10. A provisioning unit that, when the score is higher than a predetermined first score threshold, provides a reward to the user, and when the score is lower than a predetermined second score threshold that is lower than the first score threshold, provides the user with know-how information showing know-how for improving the user's sleep quality. The information processing apparatus according to claim 9, further comprising:
11. In an information processing device, A receiving procedure for receiving sleep data of the user corresponding to the recording data from a communication terminal that has acquired recording data of sounds emitted by the user of the communication terminal and sounds emitted by persons other than the user, A determination procedure for determining whether the aforementioned sleep data has been generated fraudulently. A program to execute.

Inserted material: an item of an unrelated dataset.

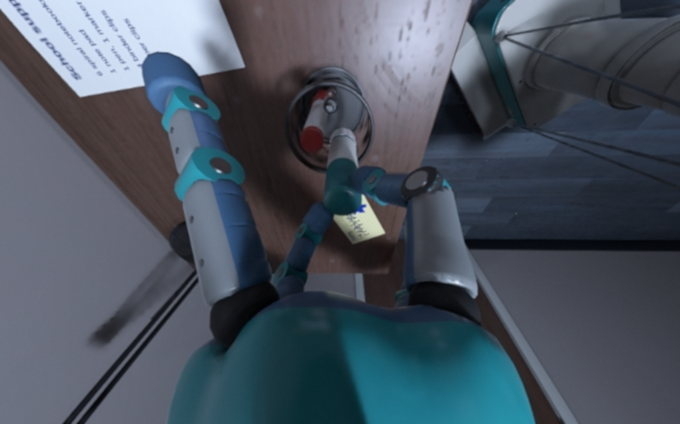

12. It is a communication terminal, An acquisition unit that acquires recording data of sounds emitted by the user of the communication terminal and sounds emitted by persons other than the user, An analysis unit analyzes the user's sleep state based on the aforementioned recording data, Based on the analysis results obtained by the analysis unit that analyzes the sleep state, a generation unit generates sleep data of the user corresponding to the recorded data, A transmission unit that transmits the sleep data to an information processing device that determines whether or not the sleep data has been generated incorrectly. A communication terminal equipped with the following features.

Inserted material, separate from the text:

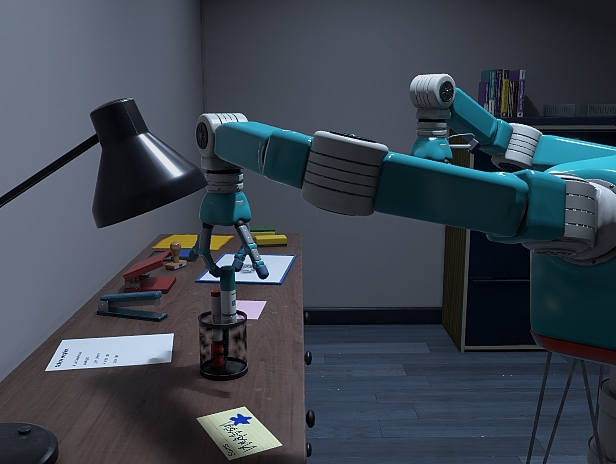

13. Output unit that outputs sound while the user is sleeping. Furthermore, The acquisition unit acquires the recording data, including the sound output by the output unit. The generation unit further generates metadata for the sleep data, which includes recording start time data indicating the recording start time of the recorded data, and recording timing data indicating the recording timing of the sound output by the communication terminal while the user was sleeping. The transmission unit further transmits the metadata of the sleep data to the information processing device. The communication terminal according to claim 12.
14. The communication terminal according to claim 12 or 13, wherein the generation unit generates sleep data by encoding the user's sleep pattern, representing REM sleep states with a first value and non-REM sleep states with a second value.
15. The communication terminal according to claim 14, wherein the generation unit generates sleep data by encoding the sleep pattern, where a third value indicates that the user is awake, a fourth value indicates that the user is asleep, a fifth value indicates that the user is speaking, and a sixth value indicates that the user is not speaking.
16. The communication terminal according to claim 15, wherein the generation unit generates sleep data by encoding the sleep pattern, representing the communication terminal outputting sound with a seventh value and the communication terminal not outputting sound with an eighth value.
17. On the communication terminal, A procedure for acquiring recorded data of sounds emitted by the user of the aforementioned communication terminal and sounds emitted by persons other than the user, An analysis procedure for analyzing the user's sleep state based on the aforementioned recording data, A generation procedure for generating user sleep data corresponding to the recorded data, based on the analysis results obtained by analyzing the sleep state in the above analysis procedure, A transmission procedure for transmitting sleep data to an information processing device that determines whether or not the sleep data has been generated incorrectly. A program to execute.